Established last fall by 1959 MBA graduate and former Random House CEO Alberto Vitale, the fund aims to promote innovation among students and faculty at the Wharton School by awarding grants of up to $5,000 to students with fledgling business ideas.

Once a month, a panel of advisers — including Vitale himself — convenes to review the applications it has received for funding. Students submit their proposals via email, but — unlike last year — also have the option to submit supplementary material, such as YouTube videos they have created to explain more about themselves or their projects.

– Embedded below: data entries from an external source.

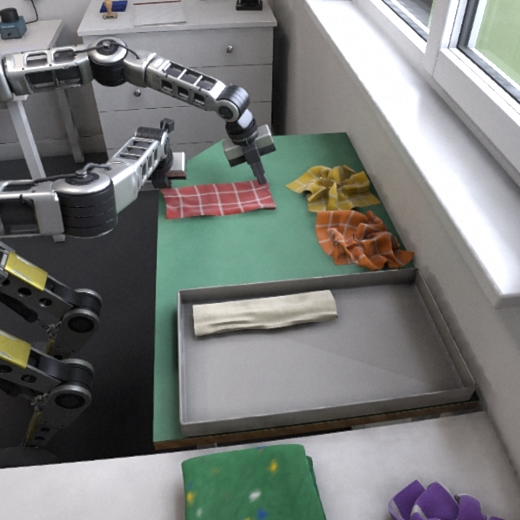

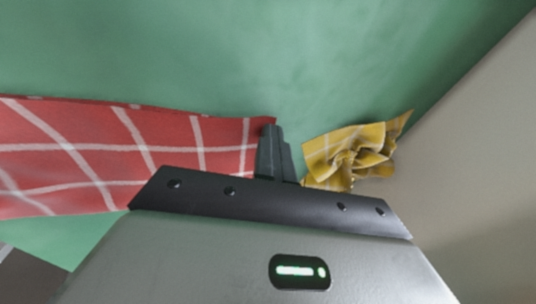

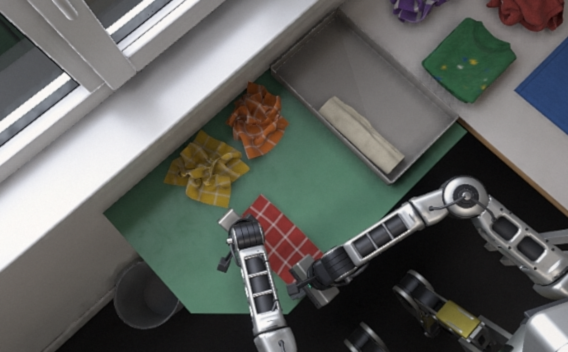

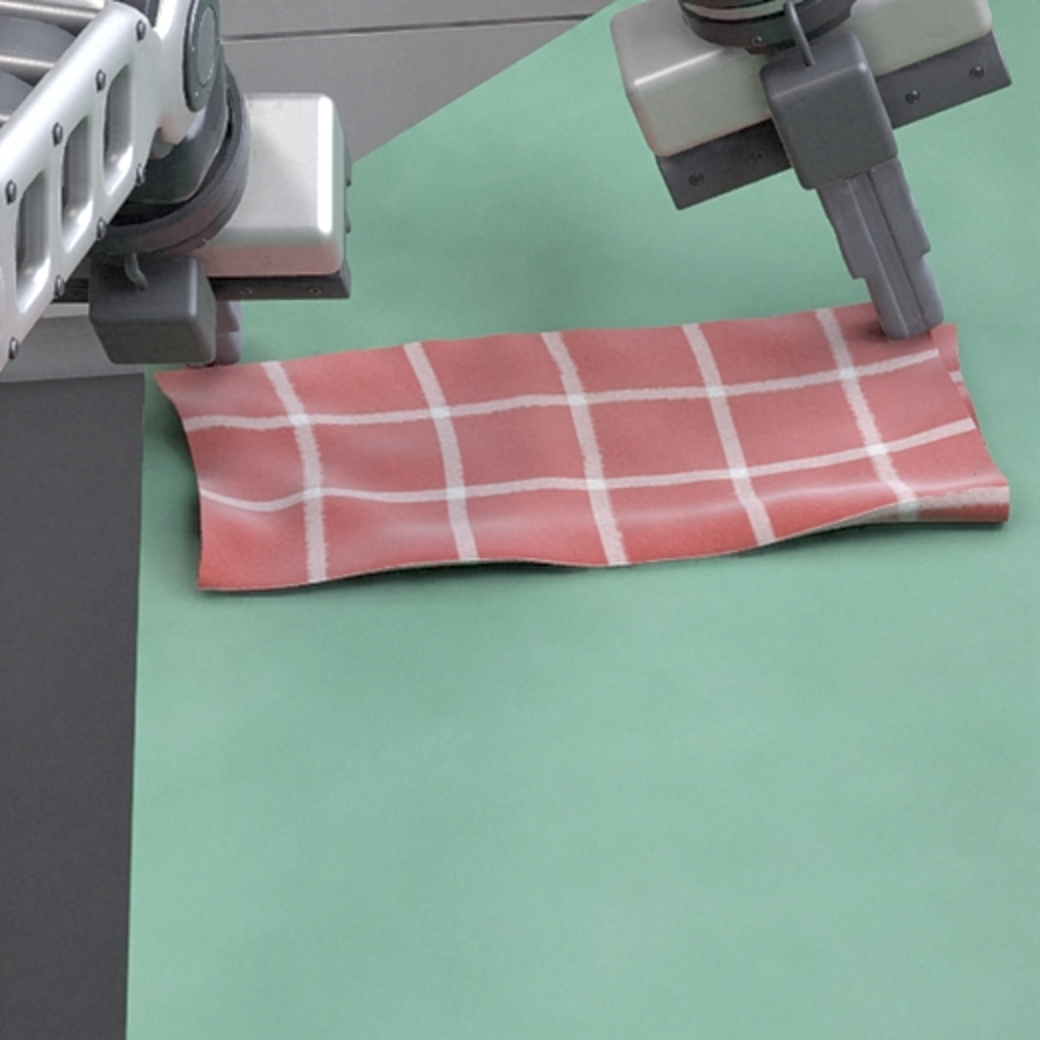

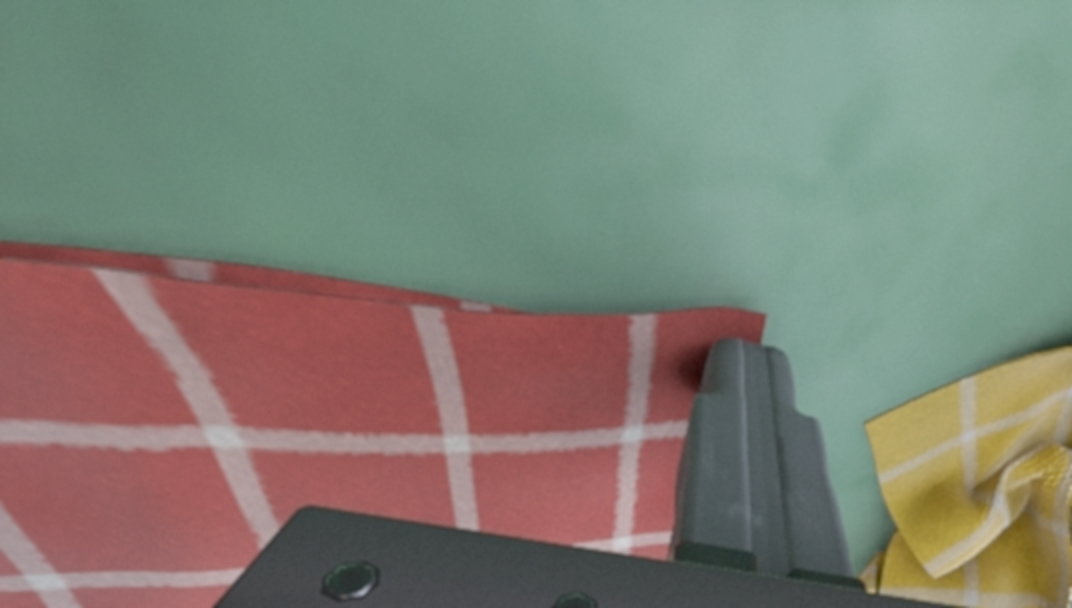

“Sometimes it’s more interesting to see the person behind the idea,” Wharton’s Innovation Group Managing Director Don Huesman said. “If we find that the person looks good but the product doesn’t have legs, there’s still room for us to provide support.”

The program has experienced some other changes in the year since its inception.

“We had a process that was much slower last year, and we tried to streamline the decision-making process this year for granting awards,” Huesman said. “We’ve emphasized student-led ventures and de-emphasized course-based projects.”

Many of the projects funded by this program eventually go on to become fully established companies. One of them, a company now called AdhereTech, developed a “smart” pill bottle that helps people remember to take their medication at the right time during the day.

“The Wharton Innovation Fund has been really helpful,” 2012 MBA graduate Josh Stein and founder of AdhereTech said. “We needed money to help build prototypes of this product, and the fund helped us buy materials to buy these prototypes.”

Another project, created by Wharton and Engineering senior John Foye and Wharton and Engineering junior Ryan Marschang, focuses on creating windows that can develop solar energy. The company is now called Invisergy.

“That our windows generate energy while maintaining transparency is a breakthrough in the smart window or solar window space,” Marschang said in an article in Wharton Magazine.

In the future, the fund will not only attempt to continue fostering creative business ideas, but will also encourage students to pursue ideas that may even seem ordinary at first.

“We want to stimulate people to take that next step with an idea that may have come up in a class or a conversation and make something real out of it,” Huesman said.